Couldn't, to be honest, unless it'd be a game with very basic values and no real depth. A game needs to provide the necessary data as soon as it is needed, which can be tricky, of course, if it is a whole lot of information a GM needs fast. D&D is a bit more complex like that, but can take a huge amount of punishment before breaking down and (for instance) killing a party because a random encounter turned out to be too hard. That can be a boon (as gamemasters can wing it and get away with it), but it also comes with huge disadavantages when you actually try to emulate it properly in your gamedesigns.

Seems like lots of it had been guesswork ...

Now, what you can learn when designing it from the bottom up, is, that it needs a deep understanding of what encounters really are and how they need to connect the game with players and gamemaster in a meaningful way.

I think one of the bigger misconceptions early D&D let fester, was the reduction of encounters to only being entities to interact with. It codified the idea that the game is around encountering monsters and taking their treasure. That this is only partly true is easily obvious as soon as one takes a closer look at all the interactive elements those games offer: ability scores, skills, saves ... all tools to probe a fictive reality in several different ways. role-playing games are about interacting with everything imaginable in the narrated surrounded. Everything the players ENCOUNTER, that is.

First time I developed designs in that direction was when writing Lost Songs, where characters didn't encounter entities as much as "narrative concepts" associated with fairy tales that may manifest as some sort of entity, but could be something entirely different, like a storm or a landscape feature that offers ineraction of some sort.
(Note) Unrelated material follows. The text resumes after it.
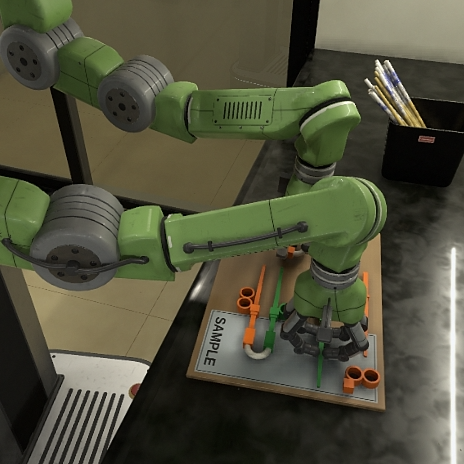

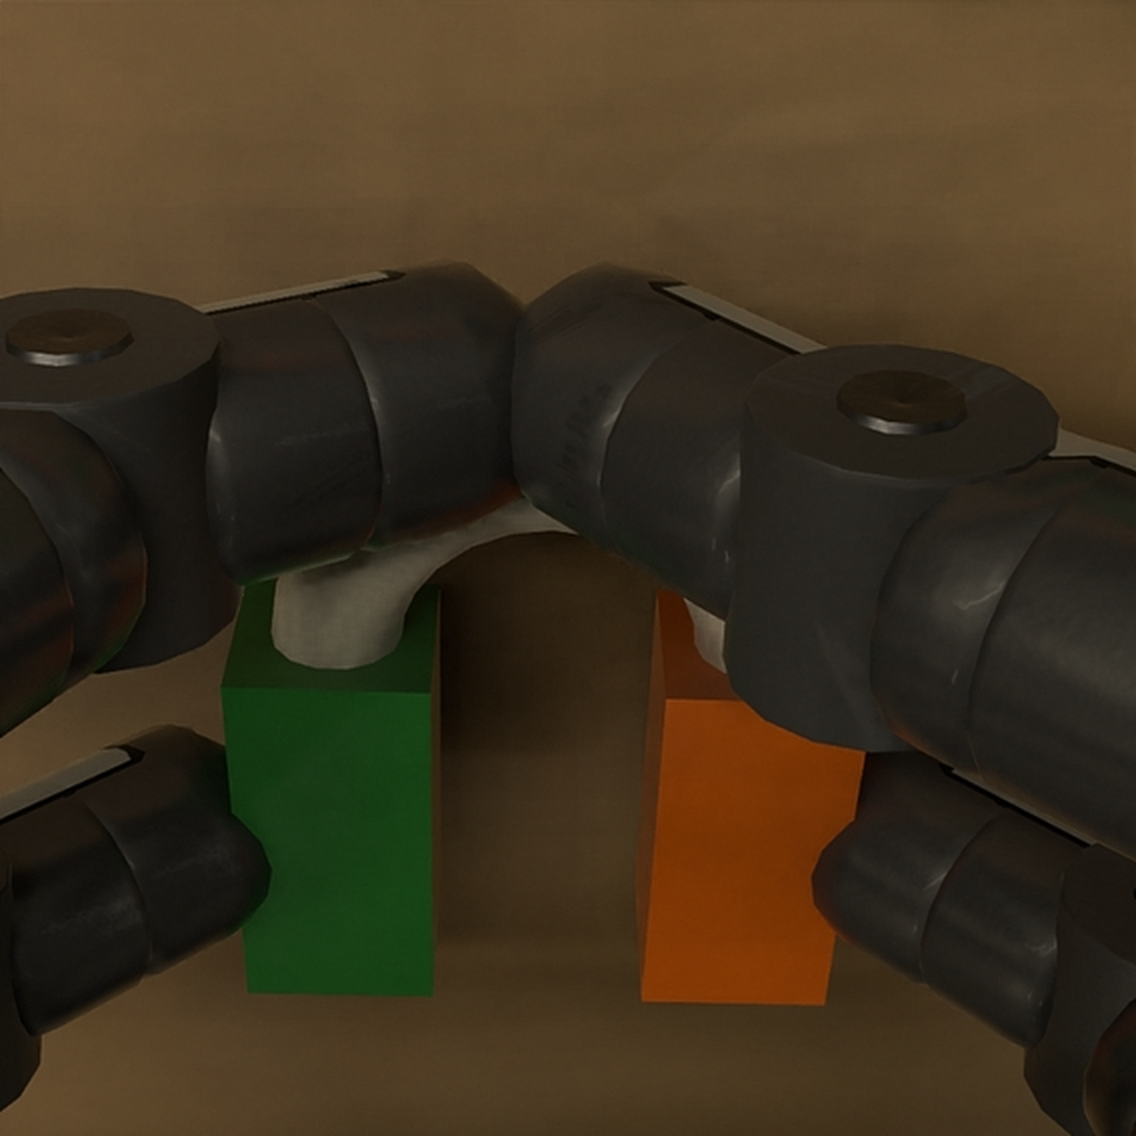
You can take a close look at that Random Narrative Generator here (damn ... that was seven years ago!). It is thoroughly tested, and let me tell you: it writes fantastic D&D stories, even on the fly. A variant of this is used to generate cyberpunk stories to great effect in ORWELL, too.

Turns out, however, that be67 needed a somewhat different approach. What I ended up with is a tool where the same method is used (generating abstract and random narrative encounters), but with more individual encounters specifically designed for one scenario instead of a whole genre. It helps focusing on the movie part of the experience, while somewhat moving away from the sandbox approach (characters are still having freedom of choice, but not as much on a fictive map as what the action sequences and movie scenes are, in a sense).
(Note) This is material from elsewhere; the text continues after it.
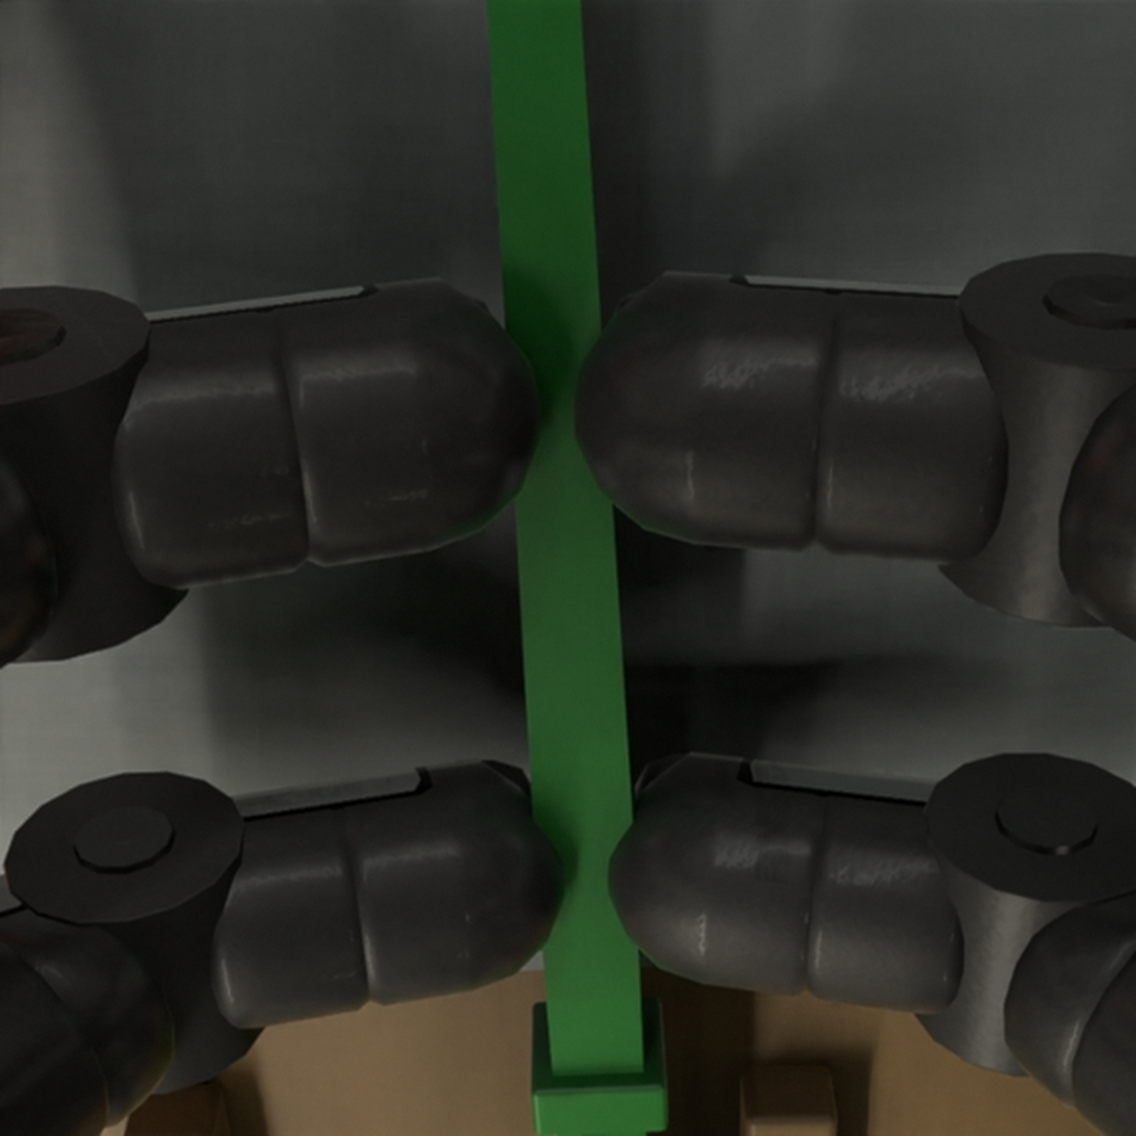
I already shared this in Part 1, but here it is again in the new context presented here:

So instead of a barony in your fantasy setting that has specific problems and quests, the movie title is the "territory" the players are exploring, and everything is geared towards that specific experience. You have a Zombie movie, scenic encounters should be about humanity failing to push back against the undead: streets with abandoned cars, overrun military outposts, burning cities. An encounter like that should set the mood.

Landmark would additionally offer some form of orientation (you'll notice that the encounters are arranged hierarchically), and might offer left behind messages by other survivors, like "Newport is still free", or "We are meeting at the Hargrave military base", or something along those lines.

Benign NPCs, then, would be other survivors with no ill will towards the characters, most likely (given the genre) someone needing help one way or another. 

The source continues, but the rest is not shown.